About 20 years ago, when the Johnson Mountain Boys called it quits, there were serious fears for the future of bluegrass music. Those fears seem quaint now, for bluegrass is everywhere. Witness the emergence of Bearfoot, from the unlikely locale of Anchorage, Alaska. Their style is something like that of another contemporary group, the Australian-British trio the Greencards. Bearfoot runs bluegrass camps in Alaska, so you can pack your kids off to that scenic state to be initiated into the mysteries of the mandolin and to learn to carry on this American tradition for themselves.

Of course, the tradition has changed as it has come up out of the hollows and farms of Appalachia and the mid-South; musicians who’ve grown up with pop and jazz and singer-songwriter folk have mixed the classical style with what they know, and they use the acoustic instruments of bluegrass as a kind of distillation of other styles (Bearfoot’s label, Compass, also records and markets jazz). Bearfoot is one of a number of new bands that look both forward and back: many of their original songs are guitar-based, folky creations that reflect, or seem to reflect, personal experiences, but they also do traditional songs and other pieces that draw on the old-time upbeat string band music from which bluegrass was born in the 1930s and 1940s.
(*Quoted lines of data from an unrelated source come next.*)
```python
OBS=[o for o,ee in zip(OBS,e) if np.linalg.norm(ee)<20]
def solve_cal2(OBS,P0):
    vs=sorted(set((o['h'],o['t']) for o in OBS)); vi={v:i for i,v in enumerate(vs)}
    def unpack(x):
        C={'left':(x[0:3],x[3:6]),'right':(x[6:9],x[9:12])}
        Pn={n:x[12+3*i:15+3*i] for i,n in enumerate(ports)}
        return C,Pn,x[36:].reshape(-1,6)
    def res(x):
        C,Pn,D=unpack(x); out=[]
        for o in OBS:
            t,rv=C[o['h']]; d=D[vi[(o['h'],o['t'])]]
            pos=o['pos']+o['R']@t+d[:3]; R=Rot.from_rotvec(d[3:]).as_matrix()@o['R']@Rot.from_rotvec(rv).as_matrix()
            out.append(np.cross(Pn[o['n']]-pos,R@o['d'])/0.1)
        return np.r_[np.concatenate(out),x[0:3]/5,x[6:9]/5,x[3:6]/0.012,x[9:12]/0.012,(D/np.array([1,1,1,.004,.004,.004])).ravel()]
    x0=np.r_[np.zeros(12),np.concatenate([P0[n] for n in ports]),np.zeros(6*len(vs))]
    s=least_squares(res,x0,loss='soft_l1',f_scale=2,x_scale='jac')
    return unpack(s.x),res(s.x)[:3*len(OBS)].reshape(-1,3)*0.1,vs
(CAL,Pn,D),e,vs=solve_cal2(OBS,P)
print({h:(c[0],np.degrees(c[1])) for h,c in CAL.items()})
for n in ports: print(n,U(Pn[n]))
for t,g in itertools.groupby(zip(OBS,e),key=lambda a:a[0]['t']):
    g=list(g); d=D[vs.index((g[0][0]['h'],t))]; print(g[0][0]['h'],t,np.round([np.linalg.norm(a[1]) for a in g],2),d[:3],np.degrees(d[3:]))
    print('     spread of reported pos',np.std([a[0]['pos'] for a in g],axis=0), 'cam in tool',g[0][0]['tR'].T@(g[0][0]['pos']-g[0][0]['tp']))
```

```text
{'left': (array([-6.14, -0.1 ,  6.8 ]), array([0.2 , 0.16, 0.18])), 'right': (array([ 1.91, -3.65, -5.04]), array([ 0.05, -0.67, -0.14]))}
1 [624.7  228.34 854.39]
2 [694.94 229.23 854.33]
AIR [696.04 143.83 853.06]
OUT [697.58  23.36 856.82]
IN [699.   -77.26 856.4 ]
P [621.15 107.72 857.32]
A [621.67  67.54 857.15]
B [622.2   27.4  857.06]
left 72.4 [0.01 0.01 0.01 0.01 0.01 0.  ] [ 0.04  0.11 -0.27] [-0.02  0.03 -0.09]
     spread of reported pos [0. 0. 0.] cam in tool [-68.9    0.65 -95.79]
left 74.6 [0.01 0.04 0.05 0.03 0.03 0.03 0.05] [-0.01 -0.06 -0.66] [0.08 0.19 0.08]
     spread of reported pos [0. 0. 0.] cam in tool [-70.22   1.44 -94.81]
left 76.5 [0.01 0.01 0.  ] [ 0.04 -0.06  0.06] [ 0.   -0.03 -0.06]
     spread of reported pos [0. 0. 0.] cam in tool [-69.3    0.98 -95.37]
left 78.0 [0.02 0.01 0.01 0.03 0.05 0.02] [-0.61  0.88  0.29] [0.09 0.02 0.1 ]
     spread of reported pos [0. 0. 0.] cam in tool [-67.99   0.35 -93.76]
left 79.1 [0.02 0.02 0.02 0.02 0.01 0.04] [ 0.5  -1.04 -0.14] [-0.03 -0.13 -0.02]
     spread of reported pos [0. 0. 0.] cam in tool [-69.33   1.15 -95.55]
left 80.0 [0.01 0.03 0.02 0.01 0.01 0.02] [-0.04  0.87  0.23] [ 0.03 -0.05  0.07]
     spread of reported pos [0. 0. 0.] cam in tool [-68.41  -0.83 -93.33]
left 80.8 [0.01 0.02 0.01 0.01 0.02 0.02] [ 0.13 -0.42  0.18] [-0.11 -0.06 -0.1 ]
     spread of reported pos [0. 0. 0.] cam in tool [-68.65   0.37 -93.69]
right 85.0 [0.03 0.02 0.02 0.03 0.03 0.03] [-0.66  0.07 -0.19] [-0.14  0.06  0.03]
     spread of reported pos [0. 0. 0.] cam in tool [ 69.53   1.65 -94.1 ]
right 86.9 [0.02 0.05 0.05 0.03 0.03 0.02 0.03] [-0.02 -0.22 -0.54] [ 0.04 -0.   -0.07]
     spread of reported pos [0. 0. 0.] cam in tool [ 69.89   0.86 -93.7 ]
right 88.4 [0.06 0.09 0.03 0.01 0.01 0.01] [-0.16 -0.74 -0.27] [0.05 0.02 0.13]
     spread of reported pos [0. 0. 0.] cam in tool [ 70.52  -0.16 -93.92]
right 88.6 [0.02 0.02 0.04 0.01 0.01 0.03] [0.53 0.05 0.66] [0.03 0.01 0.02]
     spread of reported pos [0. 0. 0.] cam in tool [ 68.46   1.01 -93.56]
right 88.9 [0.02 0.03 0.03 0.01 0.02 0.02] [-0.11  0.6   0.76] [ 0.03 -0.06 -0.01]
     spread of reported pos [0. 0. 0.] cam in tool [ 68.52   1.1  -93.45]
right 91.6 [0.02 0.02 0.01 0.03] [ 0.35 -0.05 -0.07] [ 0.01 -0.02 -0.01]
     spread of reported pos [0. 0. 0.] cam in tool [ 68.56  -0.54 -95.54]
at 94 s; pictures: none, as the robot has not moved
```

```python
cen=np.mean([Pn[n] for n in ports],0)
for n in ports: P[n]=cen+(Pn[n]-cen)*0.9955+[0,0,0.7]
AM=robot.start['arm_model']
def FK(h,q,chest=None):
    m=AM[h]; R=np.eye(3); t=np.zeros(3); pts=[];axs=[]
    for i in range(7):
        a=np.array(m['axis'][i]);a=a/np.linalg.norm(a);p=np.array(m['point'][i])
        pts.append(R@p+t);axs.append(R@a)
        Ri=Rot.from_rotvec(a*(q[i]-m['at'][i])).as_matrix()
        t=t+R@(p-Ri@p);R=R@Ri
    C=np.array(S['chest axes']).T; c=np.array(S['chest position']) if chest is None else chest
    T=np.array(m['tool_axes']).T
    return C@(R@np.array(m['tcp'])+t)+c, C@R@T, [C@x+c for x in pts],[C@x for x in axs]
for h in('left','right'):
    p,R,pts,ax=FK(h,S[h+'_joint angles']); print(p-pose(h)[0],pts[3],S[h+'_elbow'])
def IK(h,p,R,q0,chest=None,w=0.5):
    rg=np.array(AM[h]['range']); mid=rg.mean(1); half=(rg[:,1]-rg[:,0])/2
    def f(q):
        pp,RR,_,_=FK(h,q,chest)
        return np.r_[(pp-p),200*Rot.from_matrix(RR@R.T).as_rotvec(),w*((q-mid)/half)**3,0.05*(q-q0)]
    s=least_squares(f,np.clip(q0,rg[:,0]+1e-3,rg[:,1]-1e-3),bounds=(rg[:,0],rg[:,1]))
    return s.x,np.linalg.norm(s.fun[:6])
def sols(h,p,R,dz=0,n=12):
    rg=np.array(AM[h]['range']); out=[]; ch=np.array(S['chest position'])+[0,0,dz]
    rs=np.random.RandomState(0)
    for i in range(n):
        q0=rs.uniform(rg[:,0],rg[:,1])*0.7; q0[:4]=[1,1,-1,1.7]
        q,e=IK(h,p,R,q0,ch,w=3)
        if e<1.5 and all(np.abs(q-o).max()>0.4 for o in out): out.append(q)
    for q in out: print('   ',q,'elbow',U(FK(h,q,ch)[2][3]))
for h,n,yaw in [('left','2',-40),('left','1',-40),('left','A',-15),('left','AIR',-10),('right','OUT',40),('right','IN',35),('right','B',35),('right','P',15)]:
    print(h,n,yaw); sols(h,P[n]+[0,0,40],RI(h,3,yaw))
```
Bearfoot’s gender composition–three women and two men–would have been unusual indeed in the classic era, and some of these old-time or old-timey pieces have a feminist tinge that Bearfoot shares with other young groups like the Ann Arbor-originated Uncle Earl. The group teases out traditional songs like “Single Girl” that come from a wryly painful female perspective, and to go with them they offer originals like “Caroline” that expand on traditional ideas: “Caroline’s comin’ into town / She’s got a black eye, big and round. / Caroline’s got her dancing shoes; / She ain’t got a thing to lose.”

Most of Bearfoot’s music is on the slower and mellower side, though, and the bluegrass banjo, fiddle, and mandolin ornament the work of Mike Mickelson’s guitar at the center of the song. Lead singer Odessa Jorgensen, formerly of the California old-time band the Biscuit Burners, has a voice with a sort of rough delicacy. Her range is limited, but the group’s harmonies, both vocal and instrumental, are subtle and inventive. They do a nifty cover of the Beatles’ “Don’t Let Me Down,” which you might think was the Beatles song least susceptible to bluegrass translation.

One of a couple of new bluegrass bands the Ark is bringing to town after the New Year (NewFound Road arrives just three days later), Bearfoot appears on a double bill with the Irish band Solas on Thursday, January 14.